Struggling law firms often entertain significant changes (to the firm or in its culture) in order to “right the ship.” I define a major change as one that, if it were to go very wrong, might trigger the demise of the organization. Some examples include:

  • Downsizing through the termination of individuals, groups or offices;
  • Acquisition of another firm or practice;
  • Being acquired;
  • Restructuring management/governance; or,
  • Modifying the compensation system.

Major changes are often necessary for a struggling firm, to be sure. However, a move from the frying pan into the fire is to be avoided. The overwhelming tendency is to undervalue the risk associated with major moves. To counter that tendency the prudent leader will seek to have the “worst case” scenario fully developed and discussed prior to decision-making. It is best to initiate major change with caution and counsel.

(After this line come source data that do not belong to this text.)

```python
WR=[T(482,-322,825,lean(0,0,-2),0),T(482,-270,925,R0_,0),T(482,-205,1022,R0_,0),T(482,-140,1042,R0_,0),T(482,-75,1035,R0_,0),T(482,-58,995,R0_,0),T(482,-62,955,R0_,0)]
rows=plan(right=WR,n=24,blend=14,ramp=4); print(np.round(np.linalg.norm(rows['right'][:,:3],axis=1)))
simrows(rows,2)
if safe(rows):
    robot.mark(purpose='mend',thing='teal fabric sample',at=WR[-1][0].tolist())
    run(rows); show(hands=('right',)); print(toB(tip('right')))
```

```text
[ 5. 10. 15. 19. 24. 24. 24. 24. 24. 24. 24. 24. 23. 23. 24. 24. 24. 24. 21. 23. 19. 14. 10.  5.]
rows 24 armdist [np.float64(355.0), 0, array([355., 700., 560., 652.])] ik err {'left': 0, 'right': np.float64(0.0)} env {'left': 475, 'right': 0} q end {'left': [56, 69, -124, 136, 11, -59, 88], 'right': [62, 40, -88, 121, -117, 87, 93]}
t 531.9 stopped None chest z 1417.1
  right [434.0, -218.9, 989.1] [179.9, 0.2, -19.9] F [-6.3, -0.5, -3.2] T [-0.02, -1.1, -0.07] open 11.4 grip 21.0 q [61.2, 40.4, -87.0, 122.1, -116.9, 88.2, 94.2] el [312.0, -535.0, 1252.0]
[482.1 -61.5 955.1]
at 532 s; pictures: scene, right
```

Denial of the Evidence of Decline

By definition, struggling law firms are operating in variance to desired levels. In the most extreme of cases – failed law firms — it is typical to find that there was mounting evidence indicating a decline – evidence that was discounted or ignored.  Examples of mounting decline include:

  • An increase in the level of undesired attrition/turnover
  • Increased debt
  • Declining profit margins
  • Falling revenue levels
  • Loss of meaningful client relationships.


Law firm leaders must be vigilant in monitoring the performance of the organization. Steps should be taken to ensure that the firm doesn’t veer too far for too long, from operating performance norms or targets. The longer the firm operates in variance, or the greater the degree of that variance, the stronger the corrective action needs to be.  And the more frequently the performance needs to be monitored.

Often the leader of a law firm in decline becomes more insular, protecting the firm from “bad news” and trying to prevent alarm. The prudent leader will honestly communicate with confidence and conviction, while broadening the number of people from whom input and advice is solicited.

Is denial adversely impacting your firm?